Trusts and Designated Beneficiaries Under SECURE Act

Looking for comments on the following statements to confirm my understanding and belief on “go forward” new discretionary living trusts and potential amendment for owners of existing conduit trust that seems to be the most widely-discussed trust topic in the past few weeks.

1. It is my understanding that the IRS developed the concept of “see through trusts” to identify an individual beneficiary with a life expectancy to calculate RMDs for all beneficiaries of the trust, and that the oldest beneficiary was “designated” because that person had the shortest life expectancy. Therefore, one RMD amount was calculated each year, that amount was withdrawn, and distribution occurred under the terms of the trust, each beneficiary paid income taxes on the amount received, and assuming full distribution occurred, no income taxes were paid by the trust.

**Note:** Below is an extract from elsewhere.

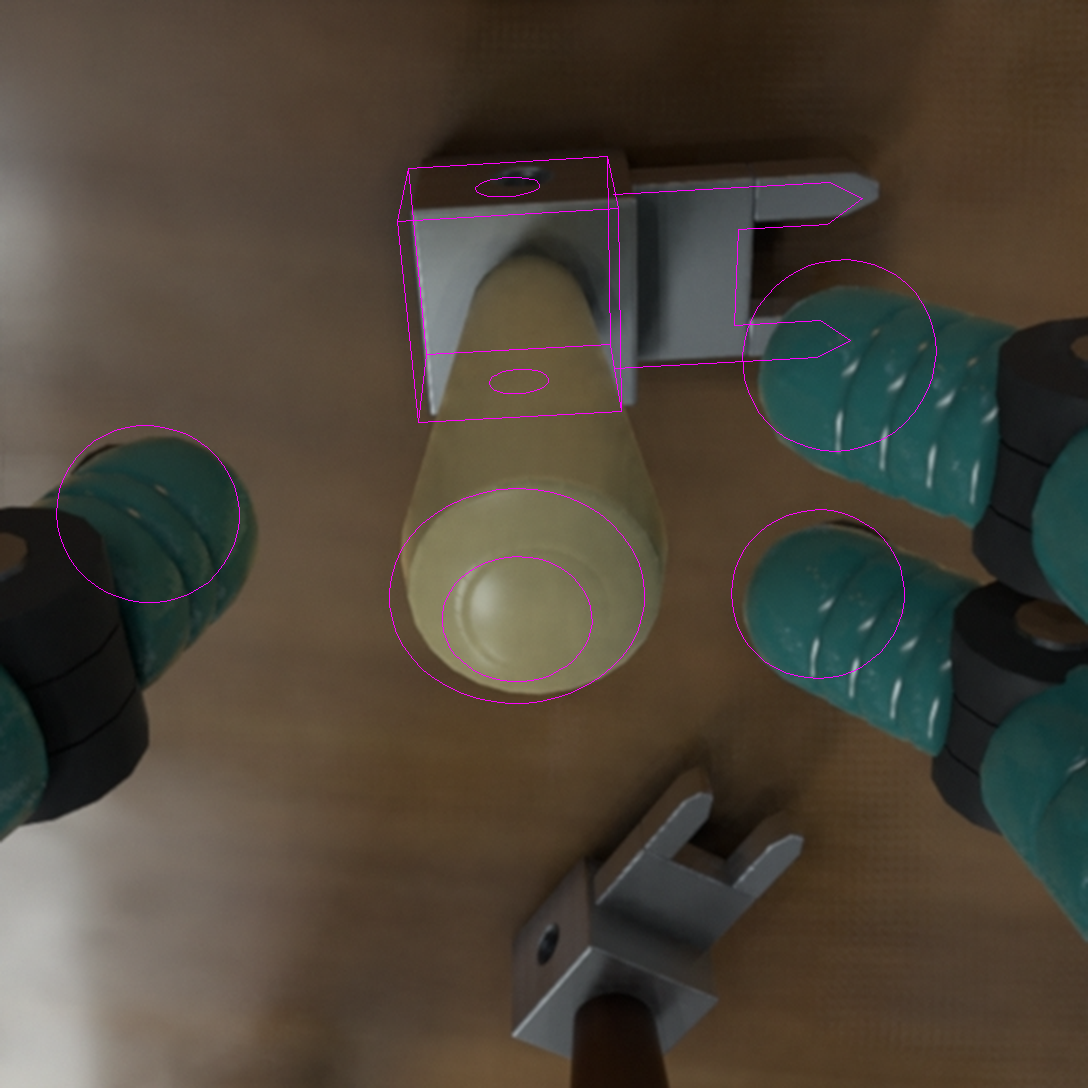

2. The “qualified trust” concept is not part of the code and the IRS has not indicated whether it will remain a viable strategy for owners who die after 1/1/20.

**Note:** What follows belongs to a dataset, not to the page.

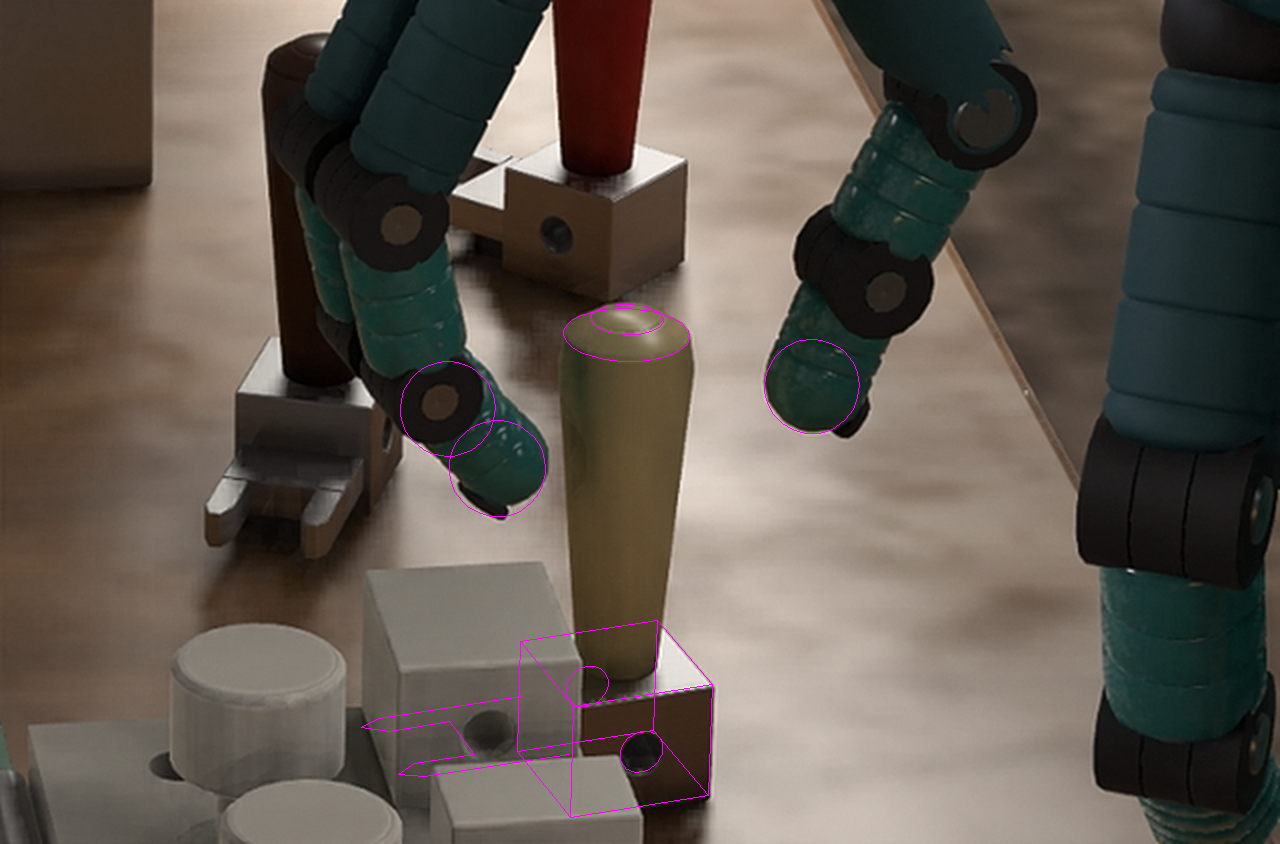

3. What is certain is that stretch for most beneficiaries is gone, the 5-year default rule remains, the 10-year rule is now in place for individual designated beneficiaries, and “eligible designated beneficiaries” have rules that allow a “stretch” to some degree. It would seem that the qualified trust concept would remain of benefit for owners who want to protect/control the distributions for the additional 5 years and for those eligible designated beneficiaries.

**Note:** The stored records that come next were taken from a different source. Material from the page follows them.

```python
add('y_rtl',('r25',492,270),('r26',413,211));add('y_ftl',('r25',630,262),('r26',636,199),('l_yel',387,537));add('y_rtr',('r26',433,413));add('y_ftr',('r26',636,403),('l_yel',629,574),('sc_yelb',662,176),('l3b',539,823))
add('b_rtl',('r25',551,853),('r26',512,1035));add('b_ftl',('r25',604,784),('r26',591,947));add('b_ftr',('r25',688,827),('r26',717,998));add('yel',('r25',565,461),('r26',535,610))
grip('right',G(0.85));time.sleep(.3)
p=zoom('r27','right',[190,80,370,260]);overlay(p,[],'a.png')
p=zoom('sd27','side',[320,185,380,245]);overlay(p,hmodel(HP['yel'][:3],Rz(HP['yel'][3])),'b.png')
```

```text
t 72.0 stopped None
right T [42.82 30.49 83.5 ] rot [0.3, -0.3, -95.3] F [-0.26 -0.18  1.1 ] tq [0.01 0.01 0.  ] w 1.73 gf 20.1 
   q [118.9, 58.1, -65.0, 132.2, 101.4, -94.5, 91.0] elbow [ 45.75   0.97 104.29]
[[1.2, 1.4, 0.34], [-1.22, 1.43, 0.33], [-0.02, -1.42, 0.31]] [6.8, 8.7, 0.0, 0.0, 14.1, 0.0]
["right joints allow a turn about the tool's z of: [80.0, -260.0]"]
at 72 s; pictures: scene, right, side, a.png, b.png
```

4. The question I have is how the qualified trust would work under the SECURE Act and if there is any uncertainty, whether it makes sense for the owner to direct the creation of IRA fractional shares upon death that would be inherited by the trustees of separate individual trusts created for each beneficiary. The IRA trust and the beneficiary’s rights to non-trust assets would be coordinated but distributed separately based upon tax issues, control, and beneficiary needs.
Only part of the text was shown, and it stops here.